Venture capitalists and private equity are exiting long-held investments to put money to work elsewhere. Distress sales such as MGM, with $3.7 billion in debt and more than 4,000 storied film titles, underscore the difficulty of valuing traditional content in the digital age. Bids have fallen short of the $2 billion sought by creditors. Lionsgate Entertainment, an MGM bidder, has been fending off shareholder Carl Icahn, who raised his unsolicited offer to $7 per share.

On the flip side, as the IPO market revives, Brightcove, Facebook, eBay's Skype, LinkedIn, Glam Media, Demand Media and other thriving media players are expected to cash in on an improving market. Facebook's recent private market value is nearing $12 billion.

Measured deal-making helped to boost total first quarter M&A by 29 percent from last year's bottom, to about $520 billion, according to Thompson Reuters.

Strategic buyers and digital interactive media drove more than three-fourths of the $8.2 billion, in first quarter deals in domestic media, entertainment and technology, according to investment banker Jordan Edmiston Group.

The three largest interactive deals were Apple's $275 million acquisition of Quattro Wireless, which provides a mobile ad network foundation for its new iAd operation; Monster's $225 million acquisition of HotJobs from Yahoo; and Dentsu's $330 million acquisition of digital agency Innovation Interactive from ABS Capital Partners.

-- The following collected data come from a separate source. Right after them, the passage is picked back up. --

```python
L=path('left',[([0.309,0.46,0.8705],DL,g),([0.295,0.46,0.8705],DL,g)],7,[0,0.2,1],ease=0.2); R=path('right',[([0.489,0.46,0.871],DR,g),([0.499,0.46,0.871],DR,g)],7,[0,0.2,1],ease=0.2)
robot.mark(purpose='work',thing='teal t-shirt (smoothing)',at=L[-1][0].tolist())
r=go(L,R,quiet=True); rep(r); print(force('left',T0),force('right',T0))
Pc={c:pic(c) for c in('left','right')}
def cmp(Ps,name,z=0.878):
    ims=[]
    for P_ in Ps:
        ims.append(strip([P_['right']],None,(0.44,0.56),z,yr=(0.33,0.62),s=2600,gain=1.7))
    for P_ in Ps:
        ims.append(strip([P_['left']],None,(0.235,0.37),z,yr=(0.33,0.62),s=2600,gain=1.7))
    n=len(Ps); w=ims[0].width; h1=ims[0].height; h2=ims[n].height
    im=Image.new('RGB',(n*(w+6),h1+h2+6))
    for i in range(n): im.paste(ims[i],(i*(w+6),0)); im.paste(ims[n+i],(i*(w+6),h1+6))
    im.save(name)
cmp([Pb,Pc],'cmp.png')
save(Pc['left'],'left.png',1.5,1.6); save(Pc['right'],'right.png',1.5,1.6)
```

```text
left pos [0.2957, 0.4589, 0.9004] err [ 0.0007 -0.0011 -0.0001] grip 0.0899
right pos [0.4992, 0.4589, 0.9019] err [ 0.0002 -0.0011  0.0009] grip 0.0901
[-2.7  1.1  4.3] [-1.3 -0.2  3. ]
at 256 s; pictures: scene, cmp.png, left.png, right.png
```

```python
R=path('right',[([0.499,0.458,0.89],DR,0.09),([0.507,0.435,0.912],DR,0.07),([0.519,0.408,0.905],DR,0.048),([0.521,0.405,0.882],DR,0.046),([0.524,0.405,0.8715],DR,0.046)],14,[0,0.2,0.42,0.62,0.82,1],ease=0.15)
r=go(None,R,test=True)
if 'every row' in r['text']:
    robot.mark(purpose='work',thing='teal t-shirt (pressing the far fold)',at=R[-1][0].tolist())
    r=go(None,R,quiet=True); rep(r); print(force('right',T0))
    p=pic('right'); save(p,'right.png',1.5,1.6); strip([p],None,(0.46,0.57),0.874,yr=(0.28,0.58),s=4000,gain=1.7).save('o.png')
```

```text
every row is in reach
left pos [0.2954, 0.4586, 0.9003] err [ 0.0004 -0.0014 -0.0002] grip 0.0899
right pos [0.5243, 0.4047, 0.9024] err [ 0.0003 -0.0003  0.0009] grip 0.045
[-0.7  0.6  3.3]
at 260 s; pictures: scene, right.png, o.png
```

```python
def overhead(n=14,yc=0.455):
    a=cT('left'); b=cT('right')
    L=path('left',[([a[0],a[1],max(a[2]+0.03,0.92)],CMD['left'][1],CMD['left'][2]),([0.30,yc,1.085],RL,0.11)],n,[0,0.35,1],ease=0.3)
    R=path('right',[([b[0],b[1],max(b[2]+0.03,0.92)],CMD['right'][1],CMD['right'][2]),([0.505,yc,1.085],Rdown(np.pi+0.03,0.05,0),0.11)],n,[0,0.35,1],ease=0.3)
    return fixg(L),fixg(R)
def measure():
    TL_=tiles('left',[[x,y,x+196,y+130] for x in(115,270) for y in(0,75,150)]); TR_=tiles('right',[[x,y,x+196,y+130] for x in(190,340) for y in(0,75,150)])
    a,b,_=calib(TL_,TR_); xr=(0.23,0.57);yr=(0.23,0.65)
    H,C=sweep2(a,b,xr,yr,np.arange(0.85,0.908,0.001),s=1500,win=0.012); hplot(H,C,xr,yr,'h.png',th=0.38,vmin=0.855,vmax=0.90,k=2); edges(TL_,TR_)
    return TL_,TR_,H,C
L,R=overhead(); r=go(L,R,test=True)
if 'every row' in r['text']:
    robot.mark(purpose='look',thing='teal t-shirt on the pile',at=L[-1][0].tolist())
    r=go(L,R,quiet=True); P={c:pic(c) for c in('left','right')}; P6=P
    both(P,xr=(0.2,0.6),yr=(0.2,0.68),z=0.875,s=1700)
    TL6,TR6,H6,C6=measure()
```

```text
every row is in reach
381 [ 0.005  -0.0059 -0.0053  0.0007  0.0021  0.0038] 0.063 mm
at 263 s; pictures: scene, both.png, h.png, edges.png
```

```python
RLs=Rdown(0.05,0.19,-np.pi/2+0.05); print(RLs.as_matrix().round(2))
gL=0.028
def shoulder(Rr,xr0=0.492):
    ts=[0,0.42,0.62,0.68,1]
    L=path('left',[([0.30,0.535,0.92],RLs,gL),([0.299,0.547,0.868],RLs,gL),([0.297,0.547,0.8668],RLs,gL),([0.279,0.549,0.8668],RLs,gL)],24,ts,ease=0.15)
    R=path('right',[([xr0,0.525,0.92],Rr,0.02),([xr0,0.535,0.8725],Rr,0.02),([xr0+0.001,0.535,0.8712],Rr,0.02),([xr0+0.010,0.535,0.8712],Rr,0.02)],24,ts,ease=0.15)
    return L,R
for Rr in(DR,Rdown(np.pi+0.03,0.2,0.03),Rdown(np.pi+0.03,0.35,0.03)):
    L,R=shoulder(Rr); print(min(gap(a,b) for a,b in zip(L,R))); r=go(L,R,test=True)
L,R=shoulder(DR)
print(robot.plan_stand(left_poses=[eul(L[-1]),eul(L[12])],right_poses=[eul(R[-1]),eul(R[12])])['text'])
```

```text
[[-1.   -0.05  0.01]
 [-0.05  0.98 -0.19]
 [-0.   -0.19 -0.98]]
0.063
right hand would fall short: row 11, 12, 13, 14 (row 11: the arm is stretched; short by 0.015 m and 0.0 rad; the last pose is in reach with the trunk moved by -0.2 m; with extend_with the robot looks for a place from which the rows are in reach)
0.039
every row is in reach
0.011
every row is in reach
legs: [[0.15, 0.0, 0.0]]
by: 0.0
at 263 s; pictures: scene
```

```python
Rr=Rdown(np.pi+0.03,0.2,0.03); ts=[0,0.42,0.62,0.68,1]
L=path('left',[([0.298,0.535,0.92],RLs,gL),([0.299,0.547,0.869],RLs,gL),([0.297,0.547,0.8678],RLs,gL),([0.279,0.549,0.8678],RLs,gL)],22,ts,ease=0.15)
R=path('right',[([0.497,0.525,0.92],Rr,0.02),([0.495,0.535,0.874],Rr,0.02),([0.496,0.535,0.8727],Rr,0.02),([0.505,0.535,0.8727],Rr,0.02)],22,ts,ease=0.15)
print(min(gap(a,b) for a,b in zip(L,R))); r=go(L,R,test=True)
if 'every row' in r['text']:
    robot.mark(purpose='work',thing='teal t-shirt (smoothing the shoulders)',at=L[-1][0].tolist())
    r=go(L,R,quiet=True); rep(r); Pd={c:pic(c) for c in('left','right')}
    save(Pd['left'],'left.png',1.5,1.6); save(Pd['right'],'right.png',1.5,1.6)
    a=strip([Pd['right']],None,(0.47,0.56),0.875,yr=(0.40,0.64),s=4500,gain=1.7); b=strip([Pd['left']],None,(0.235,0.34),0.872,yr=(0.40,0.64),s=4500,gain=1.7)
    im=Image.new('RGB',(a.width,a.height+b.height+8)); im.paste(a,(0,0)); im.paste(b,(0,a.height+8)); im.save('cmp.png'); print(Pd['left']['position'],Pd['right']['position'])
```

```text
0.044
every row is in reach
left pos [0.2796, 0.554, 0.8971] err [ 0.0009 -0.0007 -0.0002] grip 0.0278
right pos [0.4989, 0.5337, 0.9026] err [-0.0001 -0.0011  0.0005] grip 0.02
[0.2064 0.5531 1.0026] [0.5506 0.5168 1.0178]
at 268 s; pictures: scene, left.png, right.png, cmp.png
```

Such seemingly level-headed deals will not always prevail with more than $1 trillion in cash is sitting on US corporate balance sheets and even more on the private equity and investor side lines. Google today said it will continue to tap its $26 billion in cash to make smaller strategic acquisitions. Big tech players such as Cisco and Akamai could enter the media fray pursuing streaming video player Brightcove.

As media M&A frenzy builds, it's useful to recall the 2008 warning by financial journalist James Surowiecki, "corporate marriages rarely end in bliss." He cited a KPMG study of 700 mergers that found only 17 percent created real value and more than half destroyed it. And as the media industry has repeatedly demonstrated, the bigger they are, the harder they fall... or fail.